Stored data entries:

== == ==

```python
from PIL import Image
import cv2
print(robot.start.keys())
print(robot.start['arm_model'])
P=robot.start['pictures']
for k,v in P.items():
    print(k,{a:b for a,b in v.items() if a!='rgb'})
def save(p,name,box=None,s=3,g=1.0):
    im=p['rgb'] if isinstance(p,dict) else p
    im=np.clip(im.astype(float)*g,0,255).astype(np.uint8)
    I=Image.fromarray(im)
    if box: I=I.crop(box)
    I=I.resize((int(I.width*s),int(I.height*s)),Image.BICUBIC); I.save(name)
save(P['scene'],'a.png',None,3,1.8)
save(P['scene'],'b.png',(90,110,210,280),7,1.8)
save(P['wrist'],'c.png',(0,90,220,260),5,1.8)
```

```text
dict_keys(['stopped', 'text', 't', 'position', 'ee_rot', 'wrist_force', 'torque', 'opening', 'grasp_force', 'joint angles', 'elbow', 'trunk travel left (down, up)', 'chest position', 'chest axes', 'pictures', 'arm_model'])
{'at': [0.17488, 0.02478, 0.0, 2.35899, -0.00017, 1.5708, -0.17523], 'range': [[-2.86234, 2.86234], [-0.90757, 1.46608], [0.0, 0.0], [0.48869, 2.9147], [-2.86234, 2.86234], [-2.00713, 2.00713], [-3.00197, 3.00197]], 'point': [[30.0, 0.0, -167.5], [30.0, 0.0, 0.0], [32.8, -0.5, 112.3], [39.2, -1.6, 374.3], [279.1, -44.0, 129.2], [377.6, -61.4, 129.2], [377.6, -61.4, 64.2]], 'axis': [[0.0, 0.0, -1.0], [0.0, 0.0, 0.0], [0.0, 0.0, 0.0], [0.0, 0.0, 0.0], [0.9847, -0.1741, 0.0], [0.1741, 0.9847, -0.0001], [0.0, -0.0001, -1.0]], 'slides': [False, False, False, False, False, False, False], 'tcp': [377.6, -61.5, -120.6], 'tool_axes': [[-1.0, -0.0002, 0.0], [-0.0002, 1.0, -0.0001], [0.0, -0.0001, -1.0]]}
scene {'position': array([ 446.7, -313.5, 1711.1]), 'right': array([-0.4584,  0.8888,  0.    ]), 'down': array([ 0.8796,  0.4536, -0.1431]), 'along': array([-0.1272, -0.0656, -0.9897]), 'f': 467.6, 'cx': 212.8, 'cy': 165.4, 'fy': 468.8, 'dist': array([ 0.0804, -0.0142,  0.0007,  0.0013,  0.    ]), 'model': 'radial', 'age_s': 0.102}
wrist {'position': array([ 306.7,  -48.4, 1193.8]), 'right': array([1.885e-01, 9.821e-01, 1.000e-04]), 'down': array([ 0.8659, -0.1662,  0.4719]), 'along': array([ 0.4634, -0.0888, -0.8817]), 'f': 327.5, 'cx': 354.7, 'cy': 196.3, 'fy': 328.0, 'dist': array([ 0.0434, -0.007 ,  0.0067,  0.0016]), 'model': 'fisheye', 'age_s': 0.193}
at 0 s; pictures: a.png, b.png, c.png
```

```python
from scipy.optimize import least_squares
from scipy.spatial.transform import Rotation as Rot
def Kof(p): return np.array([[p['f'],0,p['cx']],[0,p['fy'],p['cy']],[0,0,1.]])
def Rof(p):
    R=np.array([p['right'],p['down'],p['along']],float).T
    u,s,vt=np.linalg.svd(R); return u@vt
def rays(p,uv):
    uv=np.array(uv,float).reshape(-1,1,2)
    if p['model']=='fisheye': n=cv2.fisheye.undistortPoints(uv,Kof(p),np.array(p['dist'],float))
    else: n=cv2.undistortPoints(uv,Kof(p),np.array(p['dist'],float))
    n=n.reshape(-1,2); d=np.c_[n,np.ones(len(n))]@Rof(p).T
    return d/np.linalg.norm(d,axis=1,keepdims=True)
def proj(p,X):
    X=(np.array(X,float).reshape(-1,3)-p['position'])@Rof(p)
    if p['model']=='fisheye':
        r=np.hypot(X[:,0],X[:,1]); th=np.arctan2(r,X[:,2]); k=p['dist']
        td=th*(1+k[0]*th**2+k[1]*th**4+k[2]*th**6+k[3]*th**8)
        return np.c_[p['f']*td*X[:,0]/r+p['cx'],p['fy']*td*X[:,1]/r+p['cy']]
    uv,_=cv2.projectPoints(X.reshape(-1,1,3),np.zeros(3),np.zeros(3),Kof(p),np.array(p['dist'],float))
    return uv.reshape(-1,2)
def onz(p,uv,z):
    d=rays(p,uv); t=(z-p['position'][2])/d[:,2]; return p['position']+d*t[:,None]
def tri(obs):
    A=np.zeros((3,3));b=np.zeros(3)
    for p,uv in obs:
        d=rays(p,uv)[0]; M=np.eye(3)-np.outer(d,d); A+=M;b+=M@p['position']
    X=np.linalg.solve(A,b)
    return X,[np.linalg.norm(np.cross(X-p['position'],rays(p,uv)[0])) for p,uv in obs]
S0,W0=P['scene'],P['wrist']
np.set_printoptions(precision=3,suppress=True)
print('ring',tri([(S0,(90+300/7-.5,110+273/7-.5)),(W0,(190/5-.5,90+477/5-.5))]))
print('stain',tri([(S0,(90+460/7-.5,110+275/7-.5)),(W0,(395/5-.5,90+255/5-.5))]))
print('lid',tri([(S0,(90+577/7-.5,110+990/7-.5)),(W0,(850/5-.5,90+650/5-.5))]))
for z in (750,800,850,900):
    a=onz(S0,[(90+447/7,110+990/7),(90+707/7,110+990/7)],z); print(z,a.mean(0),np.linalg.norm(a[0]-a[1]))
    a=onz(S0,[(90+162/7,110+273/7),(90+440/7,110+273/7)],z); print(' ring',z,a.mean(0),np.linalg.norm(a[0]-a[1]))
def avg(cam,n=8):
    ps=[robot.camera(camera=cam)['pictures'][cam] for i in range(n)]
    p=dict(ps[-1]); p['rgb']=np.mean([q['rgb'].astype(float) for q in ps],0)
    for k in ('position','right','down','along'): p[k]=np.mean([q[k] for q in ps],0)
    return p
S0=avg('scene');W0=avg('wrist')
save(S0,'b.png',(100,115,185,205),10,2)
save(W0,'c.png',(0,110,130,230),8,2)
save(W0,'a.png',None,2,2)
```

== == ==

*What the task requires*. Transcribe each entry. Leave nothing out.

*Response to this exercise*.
```python
from PIL import Image
import cv2
print(robot.start.keys())
print(robot.start['arm_model'])
P=robot.start['pictures']
for k,v in P.items():
    print(k,{a:b for a,b in v.items() if a!='rgb'})
def save(p,name,box=None,s=3,g=1.0):
    im=p['rgb'] if isinstance(p,dict) else p
    im=np.clip(im.astype(float)*g,0,255).astype(np.uint8)
    I=Image.fromarray(im)
    if box: I=I.crop(box)
    I=I.resize((int(I.width*s),int(I.height*s)),Image.BICUBIC); I.save(name)
save(P['scene'],'a.png',None,3,1.8)
save(P['scene'],'b.png',(90,110,210,280),7,1.8)
save(P['wrist'],'c.png',(0,90,220,260),5,1.8)
```

```text
dict_keys(['stopped', 'text', 't', 'position', 'ee_rot', 'wrist_force', 'torque', 'opening', 'grasp_force', 'joint angles', 'elbow', 'trunk travel left (down, up)', 'chest position', 'chest axes', 'pictures', 'arm_model'])
{'at': [0.17488, 0.02478, 0.0, 2.35899, -0.00017, 1.5708, -0.17523], 'range': [[-2.86234, 2.86234], [-0.90757, 1.46608], [0.0, 0.0], [0.48869, 2.9147], [-2.86234, 2.86234], [-2.00713, 2.00713], [-3.00197, 3.00197]], 'point': [[30.0, 0.0, -167.5], [30.0, 0.0, 0.0], [32.8, -0.5, 112.3], [39.2, -1.6, 374.3], [279.1, -44.0, 129.2], [377.6, -61.4, 129.2], [377.6, -61.4, 64.2]], 'axis': [[0.0, 0.0, -1.0], [0.0, 0.0, 0.0], [0.0, 0.0, 0.0], [0.0, 0.0, 0.0], [0.9847, -0.1741, 0.0], [0.1741, 0.9847, -0.0001], [0.0, -0.0001, -1.0]], 'slides': [False, False, False, False, False, False, False], 'tcp': [377.6, -61.5, -120.6], 'tool_axes': [[-1.0, -0.0002, 0.0], [-0.0002, 1.0, -0.0001], [0.0, -0.0001, -1.0]]}
scene {'position': array([ 446.7, -313.5, 1711.1]), 'right': array([-0.4584,  0.8888,  0.    ]), 'down': array([ 0.8796,  0.4536, -0.1431]), 'along': array([-0.1272, -0.0656, -0.9897]), 'f': 467.6, 'cx': 212.8, 'cy': 165.4, 'fy': 468.8, 'dist': array([ 0.0804, -0.0142,  0.0007,  0.0013,  0.    ]), 'model': 'radial', 'age_s': 0.102}
wrist {'position': array([ 306.7,  -48.4, 1193.8]), 'right': array([1.885e-01, 9.821e-01, 1.000e-04]), 'down': array([ 0.8659, -0.1662,  0.4719]), 'along': array([ 0.4634, -0.0888, -0.8817]), 'f': 327.5, 'cx': 354.7, 'cy': 196.3, 'fy': 328.0, 'dist': array([ 0.0434, -0.007 ,  0.0067,  0.0016]), 'model': 'fisheye', 'age_s': 0.193}
at 0 s; pictures: a.png, b.png, c.png
```

```python
from scipy.optimize import least_squares
from scipy.spatial.transform import Rotation as Rot
def Kof(p): return np.array([[p['f'],0,p['cx']],[0,p['fy'],p['cy']],[0,0,1.]])
def Rof(p):
    R=np.array([p['right'],p['down'],p['along']],float).T
    u,s,vt=np.linalg.svd(R); return u@vt
def rays(p,uv):
    uv=np.array(uv,float).reshape(-1,1,2)
    if p['model']=='fisheye': n=cv2.fisheye.undistortPoints(uv,Kof(p),np.array(p['dist'],float))
    else: n=cv2.undistortPoints(uv,Kof(p),np.array(p['dist'],float))
    n=n.reshape(-1,2); d=np.c_[n,np.ones(len(n))]@Rof(p).T
    return d/np.linalg.norm(d,axis=1,keepdims=True)
def proj(p,X):
    X=(np.array(X,float).reshape(-1,3)-p['position'])@Rof(p)
    if p['model']=='fisheye':
        r=np.hypot(X[:,0],X[:,1]); th=np.arctan2(r,X[:,2]); k=p['dist']
        td=th*(1+k[0]*th**2+k[1]*th**4+k[2]*th**6+k[3]*th**8)
        return np.c_[p['f']*td*X[:,0]/r+p['cx'],p['fy']*td*X[:,1]/r+p['cy']]
    uv,_=cv2.projectPoints(X.reshape(-1,1,3),np.zeros(3),np.zeros(3),Kof(p),np.array(p['dist'],float))
    return uv.reshape(-1,2)
def onz(p,uv,z):
    d=rays(p,uv); t=(z-p['position'][2])/d[:,2]; return p['position']+d*t[:,None]
def tri(obs):
    A=np.zeros((3,3));b=np.zeros(3)
    for p,uv in obs:
        d=rays(p,uv)[0]; M=np.eye(3)-np.outer(d,d); A+=M;b+=M@p['position']
    X=np.linalg.solve(A,b)
    return X,[np.linalg.norm(np.cross(X-p['position'],rays(p,uv)[0])) for p,uv in obs]
S0,W0=P['scene'],P['wrist']
np.set_printoptions(precision=3,suppress=True)
print('ring',tri([(S0,(90+300/7-.5,110+273/7-.5)),(W0,(190/5-.5,90+477/5-.5))]))
print('stain',tri([(S0,(90+460/7-.5,110+275/7-.5)),(W0,(395/5-.5,90+255/5-.5))]))
print('lid',tri([(S0,(90+577/7-.5,110+990/7-.5)),(W0,(850/5-.5,90+650/5-.5))]))
for z in (750,800,850,900):
    a=onz(S0,[(90+447/7,110+990/7),(90+707/7,110+990/7)],z); print(z,a.mean(0),np.linalg.norm(a[0]-a[1]))
    a=onz(S0,[(90+162/7,110+273/7),(90+440/7,110+273/7)],z); print(' ring',z,a.mean(0),np.linalg.norm(a[0]-a[1]))
def avg(cam,n=8):
    ps=[robot.camera(camera=cam)['pictures'][cam] for i in range(n)]
    p=dict(ps[-1]); p['rgb']=np.mean([q['rgb'].astype(float) for q in ps],0)
    for k in ('position','right','down','along'): p[k]=np.mean([q[k] for q in ps],0)
    return p
S0=avg('scene');W0=avg('wrist')
save(S0,'b.png',(100,115,185,205),10,2)
save(W0,'c.png',(0,110,130,230),8,2)
save(W0,'a.png',None,2,2)
```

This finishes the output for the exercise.